Nikole Hannah-Jones and Megyn Kelly feud on Twitter
“I guess it’s good you no longer pretend to be a journalist anymore," Hannah-Jones wrote to Kelly
Journalists Nikole Hannah-Jones and Megyn Kelly got into a fiery Twitter exchange on Saturday after Kelly tweeted in support of a recent U.S. Dept. of Education announcement pulling back on efforts to prioritize race-related curricula in schools.
Parents Defending Education (PDE), an organization that says it works to “reclaim our schools from activists promoting harmful agendas,” tweeted a press release Saturday applauding U.S. Secretary of Education Miguel Cardona on the Education Department’s recent decision to simply “encourage” schools to apply for grants for race-related educational materials rather than “prioritizing” it.
In a Friday blog post, Cardona explained the new “invitational” priorities that the Department would like to see in schools’ grant applications, but they will not require them to adhere to these priorities.
He said one of the Department’s priorities was encouraging “projects that incorporate racially, ethnically, culturally, and linguistically diverse perspectives into teaching and learning,” adding that the Department “recognizes the value of supporting teaching and learning that reflects the rich diversity, identities, histories, contributions, and experiences of all students.”
Kelly, a conservative journalist whose FOX News show was canceled in 2018 following comments she made defending blackface, tweeted in response to PDE’s tweet about this decision, igniting the back-and-forth between her and Hannah-Jones.
“This is great! The ppl pushed back against the feds rewarding schools that teach Kendi & the 1619 project and it worked! Remember: the loudest voices on Twitter (which is far-Left)/the news (which is “woke”) do not represent the majority of Americans. Your voice matters,” Kelly said.
Hannah-Jones replied less than an hour later: “I guess it’s good you no longer pretend to be a journalist anymore. Be well.”
Hannah-Jones’ 1619 Project is among the educational resources many schools are using to teach students about America’s long and ongoing history of racism towards Black Americans. The Pulitzer Prize winner has faced extreme backlash for the project, which even led to the University of North Carolina-Chapel Hill (UNC) rescinding their offer to give Hannah-Jones a tenured faculty position.
Kelly fired back at Hannah-Jones’ response right away. “Says the woman who quietly tried to cleanse her dishonest “reporting” without even having the spine to own her shameful errors. This is why scholars from the L and R have panned your work as anti-historical & dangerous.

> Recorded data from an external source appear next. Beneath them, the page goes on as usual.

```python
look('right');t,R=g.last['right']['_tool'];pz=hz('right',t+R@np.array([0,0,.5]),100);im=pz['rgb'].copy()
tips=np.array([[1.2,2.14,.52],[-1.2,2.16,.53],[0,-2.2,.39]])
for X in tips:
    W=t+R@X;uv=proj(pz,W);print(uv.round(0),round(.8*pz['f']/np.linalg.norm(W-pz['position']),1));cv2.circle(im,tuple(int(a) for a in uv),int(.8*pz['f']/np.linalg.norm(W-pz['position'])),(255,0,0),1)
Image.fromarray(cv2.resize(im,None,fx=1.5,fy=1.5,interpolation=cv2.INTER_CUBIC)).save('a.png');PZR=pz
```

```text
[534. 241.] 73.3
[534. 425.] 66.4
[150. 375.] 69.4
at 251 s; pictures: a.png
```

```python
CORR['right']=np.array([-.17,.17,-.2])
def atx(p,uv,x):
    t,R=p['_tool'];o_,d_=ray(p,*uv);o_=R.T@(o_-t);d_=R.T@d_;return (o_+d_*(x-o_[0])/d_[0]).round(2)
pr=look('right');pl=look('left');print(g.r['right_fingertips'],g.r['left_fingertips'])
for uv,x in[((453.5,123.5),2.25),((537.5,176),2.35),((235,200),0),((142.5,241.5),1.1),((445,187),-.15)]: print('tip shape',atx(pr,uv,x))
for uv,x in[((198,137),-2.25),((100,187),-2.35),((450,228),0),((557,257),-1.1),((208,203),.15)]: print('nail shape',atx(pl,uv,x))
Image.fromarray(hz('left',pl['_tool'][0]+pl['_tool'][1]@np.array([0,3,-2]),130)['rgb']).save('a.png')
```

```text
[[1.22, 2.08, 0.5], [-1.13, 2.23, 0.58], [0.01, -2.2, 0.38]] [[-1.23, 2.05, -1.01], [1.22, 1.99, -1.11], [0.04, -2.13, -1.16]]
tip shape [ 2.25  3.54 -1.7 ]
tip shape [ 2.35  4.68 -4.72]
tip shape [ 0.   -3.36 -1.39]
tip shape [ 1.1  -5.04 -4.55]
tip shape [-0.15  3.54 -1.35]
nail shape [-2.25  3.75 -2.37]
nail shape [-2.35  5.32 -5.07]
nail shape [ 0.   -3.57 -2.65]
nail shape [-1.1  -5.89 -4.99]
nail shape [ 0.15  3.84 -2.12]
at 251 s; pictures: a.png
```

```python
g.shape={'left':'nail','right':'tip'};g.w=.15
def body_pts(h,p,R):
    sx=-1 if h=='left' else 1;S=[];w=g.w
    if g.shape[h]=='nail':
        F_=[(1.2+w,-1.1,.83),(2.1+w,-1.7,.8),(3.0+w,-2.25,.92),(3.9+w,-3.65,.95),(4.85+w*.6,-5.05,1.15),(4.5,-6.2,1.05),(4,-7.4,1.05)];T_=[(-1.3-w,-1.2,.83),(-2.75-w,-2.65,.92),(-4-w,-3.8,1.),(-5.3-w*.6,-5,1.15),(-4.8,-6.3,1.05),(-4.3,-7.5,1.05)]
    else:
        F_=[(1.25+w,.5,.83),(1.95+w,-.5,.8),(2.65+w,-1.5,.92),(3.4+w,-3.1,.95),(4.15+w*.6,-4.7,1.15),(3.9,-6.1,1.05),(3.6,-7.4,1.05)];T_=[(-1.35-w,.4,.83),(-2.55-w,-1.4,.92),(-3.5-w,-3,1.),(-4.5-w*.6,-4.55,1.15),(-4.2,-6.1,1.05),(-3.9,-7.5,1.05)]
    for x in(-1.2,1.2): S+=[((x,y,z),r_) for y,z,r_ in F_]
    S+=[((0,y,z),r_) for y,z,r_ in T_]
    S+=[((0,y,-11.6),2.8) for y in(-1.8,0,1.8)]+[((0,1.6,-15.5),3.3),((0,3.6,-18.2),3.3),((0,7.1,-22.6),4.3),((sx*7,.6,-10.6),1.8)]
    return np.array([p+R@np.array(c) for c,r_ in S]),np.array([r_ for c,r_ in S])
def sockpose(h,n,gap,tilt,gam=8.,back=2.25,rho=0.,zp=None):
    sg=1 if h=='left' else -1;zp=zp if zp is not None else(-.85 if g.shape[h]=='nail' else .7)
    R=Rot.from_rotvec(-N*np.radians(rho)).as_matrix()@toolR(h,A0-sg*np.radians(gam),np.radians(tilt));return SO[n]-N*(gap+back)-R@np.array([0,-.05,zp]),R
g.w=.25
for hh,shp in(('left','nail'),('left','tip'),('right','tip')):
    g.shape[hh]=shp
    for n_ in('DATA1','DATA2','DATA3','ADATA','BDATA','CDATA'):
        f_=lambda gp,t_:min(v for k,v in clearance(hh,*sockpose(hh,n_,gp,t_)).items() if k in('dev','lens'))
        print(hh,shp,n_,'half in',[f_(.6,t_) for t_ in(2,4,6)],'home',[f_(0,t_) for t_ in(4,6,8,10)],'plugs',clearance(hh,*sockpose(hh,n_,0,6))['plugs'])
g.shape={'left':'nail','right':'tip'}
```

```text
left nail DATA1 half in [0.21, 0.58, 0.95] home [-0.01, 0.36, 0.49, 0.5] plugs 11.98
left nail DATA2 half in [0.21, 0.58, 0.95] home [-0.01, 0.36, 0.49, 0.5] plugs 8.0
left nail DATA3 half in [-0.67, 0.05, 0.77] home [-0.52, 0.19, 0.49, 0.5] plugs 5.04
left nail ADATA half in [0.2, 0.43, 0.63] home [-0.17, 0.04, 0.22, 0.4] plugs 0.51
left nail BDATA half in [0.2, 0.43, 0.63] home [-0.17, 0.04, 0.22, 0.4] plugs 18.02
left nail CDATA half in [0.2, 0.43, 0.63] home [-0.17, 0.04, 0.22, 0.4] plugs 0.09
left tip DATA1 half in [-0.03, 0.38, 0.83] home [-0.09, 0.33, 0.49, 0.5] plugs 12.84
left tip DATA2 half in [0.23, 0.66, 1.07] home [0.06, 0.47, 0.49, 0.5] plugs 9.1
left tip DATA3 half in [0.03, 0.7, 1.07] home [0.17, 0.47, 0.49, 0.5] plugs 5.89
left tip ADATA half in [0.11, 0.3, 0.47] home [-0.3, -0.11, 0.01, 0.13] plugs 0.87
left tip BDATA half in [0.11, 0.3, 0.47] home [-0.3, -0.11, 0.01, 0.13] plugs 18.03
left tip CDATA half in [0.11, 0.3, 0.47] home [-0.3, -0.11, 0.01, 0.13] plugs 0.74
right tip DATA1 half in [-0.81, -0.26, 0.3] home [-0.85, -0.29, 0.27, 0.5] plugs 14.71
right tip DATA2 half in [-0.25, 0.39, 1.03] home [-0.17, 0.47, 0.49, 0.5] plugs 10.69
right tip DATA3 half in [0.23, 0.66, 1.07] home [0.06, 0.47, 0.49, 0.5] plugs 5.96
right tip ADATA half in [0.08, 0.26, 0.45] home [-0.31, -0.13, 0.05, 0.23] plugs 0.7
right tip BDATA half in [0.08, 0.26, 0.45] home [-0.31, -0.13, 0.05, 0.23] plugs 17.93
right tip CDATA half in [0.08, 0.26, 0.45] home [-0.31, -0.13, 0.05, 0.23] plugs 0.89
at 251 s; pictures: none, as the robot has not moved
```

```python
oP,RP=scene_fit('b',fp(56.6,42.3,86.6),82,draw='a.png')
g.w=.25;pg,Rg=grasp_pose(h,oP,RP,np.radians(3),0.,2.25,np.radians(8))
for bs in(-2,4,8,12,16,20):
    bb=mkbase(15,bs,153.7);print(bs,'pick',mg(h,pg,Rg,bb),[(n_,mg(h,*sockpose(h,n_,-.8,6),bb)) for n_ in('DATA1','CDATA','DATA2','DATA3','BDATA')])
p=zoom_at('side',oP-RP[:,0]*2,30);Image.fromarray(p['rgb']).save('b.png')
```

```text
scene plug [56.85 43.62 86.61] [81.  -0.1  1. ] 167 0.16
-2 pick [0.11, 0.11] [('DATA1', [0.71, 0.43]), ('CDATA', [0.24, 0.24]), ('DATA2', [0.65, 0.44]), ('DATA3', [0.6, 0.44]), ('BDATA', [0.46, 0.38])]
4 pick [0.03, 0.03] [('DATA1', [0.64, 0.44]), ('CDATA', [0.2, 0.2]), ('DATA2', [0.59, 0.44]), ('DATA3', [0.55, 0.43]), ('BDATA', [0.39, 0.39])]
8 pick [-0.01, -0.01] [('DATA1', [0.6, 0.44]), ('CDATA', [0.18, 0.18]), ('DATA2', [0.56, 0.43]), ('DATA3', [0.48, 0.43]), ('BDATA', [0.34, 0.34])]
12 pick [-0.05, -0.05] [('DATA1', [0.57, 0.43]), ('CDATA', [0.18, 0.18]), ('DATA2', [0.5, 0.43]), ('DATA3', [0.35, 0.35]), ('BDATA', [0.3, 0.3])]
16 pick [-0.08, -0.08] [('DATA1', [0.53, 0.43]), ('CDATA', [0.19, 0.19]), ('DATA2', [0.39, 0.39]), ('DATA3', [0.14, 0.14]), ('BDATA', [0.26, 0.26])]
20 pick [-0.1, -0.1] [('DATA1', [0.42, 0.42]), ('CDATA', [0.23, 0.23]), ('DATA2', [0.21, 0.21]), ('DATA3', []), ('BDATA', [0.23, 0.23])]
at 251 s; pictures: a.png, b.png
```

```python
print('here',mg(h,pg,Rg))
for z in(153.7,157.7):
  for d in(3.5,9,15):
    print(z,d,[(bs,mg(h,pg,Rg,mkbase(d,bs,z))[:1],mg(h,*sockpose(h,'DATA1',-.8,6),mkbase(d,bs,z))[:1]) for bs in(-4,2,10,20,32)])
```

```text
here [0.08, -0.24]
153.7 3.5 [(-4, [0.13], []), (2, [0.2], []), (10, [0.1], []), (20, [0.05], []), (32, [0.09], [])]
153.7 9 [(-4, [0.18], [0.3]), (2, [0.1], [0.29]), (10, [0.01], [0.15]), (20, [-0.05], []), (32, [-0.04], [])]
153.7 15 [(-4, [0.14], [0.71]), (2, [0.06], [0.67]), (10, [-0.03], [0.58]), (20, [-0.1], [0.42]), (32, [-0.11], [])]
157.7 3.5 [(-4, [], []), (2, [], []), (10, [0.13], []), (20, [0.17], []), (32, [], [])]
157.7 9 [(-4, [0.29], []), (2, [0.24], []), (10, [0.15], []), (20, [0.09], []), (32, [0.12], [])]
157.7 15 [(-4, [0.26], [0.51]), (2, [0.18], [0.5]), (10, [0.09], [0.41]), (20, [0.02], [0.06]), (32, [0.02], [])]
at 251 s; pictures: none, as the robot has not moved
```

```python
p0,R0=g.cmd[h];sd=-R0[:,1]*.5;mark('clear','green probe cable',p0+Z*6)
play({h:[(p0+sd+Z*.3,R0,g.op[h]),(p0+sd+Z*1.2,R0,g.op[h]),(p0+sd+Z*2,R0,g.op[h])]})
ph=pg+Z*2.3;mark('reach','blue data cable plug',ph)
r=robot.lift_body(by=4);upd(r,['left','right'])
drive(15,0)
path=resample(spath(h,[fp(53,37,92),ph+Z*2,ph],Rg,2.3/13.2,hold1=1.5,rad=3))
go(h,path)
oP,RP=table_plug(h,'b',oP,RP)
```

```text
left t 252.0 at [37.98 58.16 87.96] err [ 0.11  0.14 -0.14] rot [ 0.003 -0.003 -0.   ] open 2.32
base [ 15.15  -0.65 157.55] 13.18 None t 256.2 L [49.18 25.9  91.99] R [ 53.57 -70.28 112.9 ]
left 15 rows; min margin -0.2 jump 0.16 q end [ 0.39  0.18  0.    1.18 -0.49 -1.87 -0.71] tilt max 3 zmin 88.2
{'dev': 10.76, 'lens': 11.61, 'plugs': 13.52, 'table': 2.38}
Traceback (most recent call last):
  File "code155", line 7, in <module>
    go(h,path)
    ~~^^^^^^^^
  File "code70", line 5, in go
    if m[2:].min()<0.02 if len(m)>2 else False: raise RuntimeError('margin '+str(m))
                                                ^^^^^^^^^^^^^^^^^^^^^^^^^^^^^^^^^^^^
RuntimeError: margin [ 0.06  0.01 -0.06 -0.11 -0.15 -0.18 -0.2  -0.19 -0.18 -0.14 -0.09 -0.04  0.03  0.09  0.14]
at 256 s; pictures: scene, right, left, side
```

It belongs nowhere near K-12 education,” she said.
Hannah-Jones delivered the final blow shortly thereafter: “If only I’d done penetrating journalism like, Special Report: Santa is White.”
The report Hannah-Jones referenced was a 2013 FOX News report claiming that both Santa Claus and Jesus Christ are verifiably white.
As a result of UNC declining to offer her a tenured position, Hannah-Jones announced earlier in July that she was turning down the university entirely to teach at HBCU Howard University instead.
“I’ve decided to decline the offer,” Hannah-Jones told Gayle King during a CBS This Morning interview. “I will not be teaching on the faculty at the University of North Carolina at Chapel Hill. It was a very difficult decision to make. And instead, I’m going to be the inaugural Knight Chair in Race and Journalism at Howard University.”